Women robbed of identity under Berlusconi’s media empire

One of the joys of living in an immigrant household is the access to diasporic television. It connects you to your family’s pop culture — which in my case consists mostly of soap operas, cooking shows and abnormally thin, doll-like beauty queens vying for the Miss Hong Kong crown.

So I understand the preoccupation with the idea of femininity, something that seems to afflict Lorella Zanardo as well. Her documentary-manifesto, Il Corpo Delle Donne (Women’s Bodies), was borne out of the frustration of watching Italian television turn women into veline — bikini-clad talk show sidekicks.

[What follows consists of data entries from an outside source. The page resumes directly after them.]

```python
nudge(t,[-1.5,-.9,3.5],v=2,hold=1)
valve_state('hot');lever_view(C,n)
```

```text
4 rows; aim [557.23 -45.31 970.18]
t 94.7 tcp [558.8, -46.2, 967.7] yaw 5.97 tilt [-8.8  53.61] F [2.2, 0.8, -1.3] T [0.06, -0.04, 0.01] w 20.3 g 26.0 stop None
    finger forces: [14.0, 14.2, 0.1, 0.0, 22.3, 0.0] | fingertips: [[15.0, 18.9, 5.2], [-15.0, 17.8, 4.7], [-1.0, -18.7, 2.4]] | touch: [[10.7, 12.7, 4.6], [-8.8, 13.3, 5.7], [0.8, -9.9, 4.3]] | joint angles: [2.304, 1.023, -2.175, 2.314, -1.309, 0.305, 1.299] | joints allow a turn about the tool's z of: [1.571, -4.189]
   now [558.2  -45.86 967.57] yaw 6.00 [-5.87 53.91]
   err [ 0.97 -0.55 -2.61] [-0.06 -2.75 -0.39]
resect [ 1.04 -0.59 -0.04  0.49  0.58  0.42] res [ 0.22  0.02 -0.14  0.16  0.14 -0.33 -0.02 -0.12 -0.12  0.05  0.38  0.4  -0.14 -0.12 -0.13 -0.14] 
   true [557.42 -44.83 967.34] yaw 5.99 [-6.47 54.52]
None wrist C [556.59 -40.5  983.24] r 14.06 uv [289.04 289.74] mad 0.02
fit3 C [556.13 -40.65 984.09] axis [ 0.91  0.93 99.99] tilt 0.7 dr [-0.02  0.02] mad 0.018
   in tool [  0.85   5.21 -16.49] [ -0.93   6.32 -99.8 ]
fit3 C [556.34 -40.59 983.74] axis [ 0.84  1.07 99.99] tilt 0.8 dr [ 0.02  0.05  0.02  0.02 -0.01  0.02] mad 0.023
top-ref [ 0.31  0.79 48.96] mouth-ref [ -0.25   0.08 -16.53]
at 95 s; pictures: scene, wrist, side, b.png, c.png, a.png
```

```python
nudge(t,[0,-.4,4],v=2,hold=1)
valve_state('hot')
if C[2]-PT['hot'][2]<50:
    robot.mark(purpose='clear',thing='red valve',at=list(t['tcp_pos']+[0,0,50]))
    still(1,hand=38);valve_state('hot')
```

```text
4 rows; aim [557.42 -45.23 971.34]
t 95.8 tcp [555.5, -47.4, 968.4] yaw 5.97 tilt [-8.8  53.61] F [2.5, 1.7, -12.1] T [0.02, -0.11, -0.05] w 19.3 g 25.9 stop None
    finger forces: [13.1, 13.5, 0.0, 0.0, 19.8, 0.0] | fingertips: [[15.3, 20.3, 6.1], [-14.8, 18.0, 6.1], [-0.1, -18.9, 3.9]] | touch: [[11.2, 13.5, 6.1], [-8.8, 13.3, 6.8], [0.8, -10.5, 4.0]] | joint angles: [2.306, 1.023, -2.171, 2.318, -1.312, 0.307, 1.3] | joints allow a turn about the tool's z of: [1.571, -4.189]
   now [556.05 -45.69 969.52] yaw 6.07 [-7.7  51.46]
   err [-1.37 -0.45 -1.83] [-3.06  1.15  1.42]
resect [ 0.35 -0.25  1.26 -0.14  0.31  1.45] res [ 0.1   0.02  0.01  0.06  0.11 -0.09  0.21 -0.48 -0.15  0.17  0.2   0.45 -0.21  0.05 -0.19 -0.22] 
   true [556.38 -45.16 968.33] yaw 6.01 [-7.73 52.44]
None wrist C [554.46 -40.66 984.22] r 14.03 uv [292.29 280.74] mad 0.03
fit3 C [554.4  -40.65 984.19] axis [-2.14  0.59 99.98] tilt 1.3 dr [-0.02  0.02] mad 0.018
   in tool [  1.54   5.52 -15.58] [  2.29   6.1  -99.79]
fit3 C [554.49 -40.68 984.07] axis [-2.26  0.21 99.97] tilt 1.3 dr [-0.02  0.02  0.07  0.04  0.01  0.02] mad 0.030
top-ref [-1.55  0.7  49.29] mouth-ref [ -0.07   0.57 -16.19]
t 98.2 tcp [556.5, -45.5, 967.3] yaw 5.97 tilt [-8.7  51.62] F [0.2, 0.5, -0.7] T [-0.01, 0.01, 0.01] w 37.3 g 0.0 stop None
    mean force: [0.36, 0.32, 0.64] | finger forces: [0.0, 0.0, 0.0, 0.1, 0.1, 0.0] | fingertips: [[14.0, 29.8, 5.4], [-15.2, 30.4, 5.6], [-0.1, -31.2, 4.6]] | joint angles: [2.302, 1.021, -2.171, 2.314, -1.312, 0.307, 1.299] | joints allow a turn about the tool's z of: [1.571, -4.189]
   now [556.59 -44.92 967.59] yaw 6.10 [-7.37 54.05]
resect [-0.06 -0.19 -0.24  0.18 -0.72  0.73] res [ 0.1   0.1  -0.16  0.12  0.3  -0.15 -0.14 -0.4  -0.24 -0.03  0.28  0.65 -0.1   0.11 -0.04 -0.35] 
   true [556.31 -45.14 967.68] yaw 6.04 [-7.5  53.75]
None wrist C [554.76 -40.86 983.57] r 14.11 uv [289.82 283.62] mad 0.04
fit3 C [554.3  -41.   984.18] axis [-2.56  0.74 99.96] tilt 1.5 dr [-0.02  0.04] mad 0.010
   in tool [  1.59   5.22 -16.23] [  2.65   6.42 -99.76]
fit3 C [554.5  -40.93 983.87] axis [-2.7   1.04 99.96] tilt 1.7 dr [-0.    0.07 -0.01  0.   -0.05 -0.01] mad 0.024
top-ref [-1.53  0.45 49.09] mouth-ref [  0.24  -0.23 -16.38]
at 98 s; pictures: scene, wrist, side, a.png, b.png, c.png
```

In clips from the doc, the models are mocked for their ditziness, paraded before male talk show hosts in thongs, doused within glass-walled showers, or (in a painfully literal analogy) hung from hooks like meat. Despite the treatment, veline are celebrities, courted by famous soccer players, so it’s no surprise some young Italian women report they strive to become one.

“Real women’s bodies have been hidden away; instead we are presented with an obsessively vulgar image made of silicone lips, thighs, breasts: The truth is removed and replaced with a mask,” Zanardo narrates, one she says robs women of their identities, opinions, and natural beauty. “Who are we? What do we want? Why aren’t all Italian women in the streets protesting against the way they are represented?”

I asked my friend, Nina, whose family watches Italian shows the way mine watches Hong Kong ones, whether it really was as bad as the doc suggested. It is, she nodded.

The root of the problem?

“It’s Berlusconi,” she said, referring to Italian Premier Silvio Berlusconi. Before he ruled Italy’s politics, he conquered its culture with his Mediaset empire of television stations. Veline are rampant on his channels, and a former model, Mara Carfagna, went on to become his minister of equal opportunity.

It’s shocking there’s been little backlash until now, but Berlusconi’s popularity among women, his primary supporters, is waning. His dalliance with an 18-year-old girl highlighted the absurdity of this 73-year-old man’s attitude towards women. I was heartened to read this from Italian Prof. Chiara Volpato in a New York Times op-ed: “Today there are two Italys: One Italy has soaked up Mr. Berlusconi’s ideology either out of self-interest or an inability to resist his enormous powers of persuasion; the other is fighting back” — which means sooner or later, they’re going to rise up and pull the plug on Silvio’s TV set.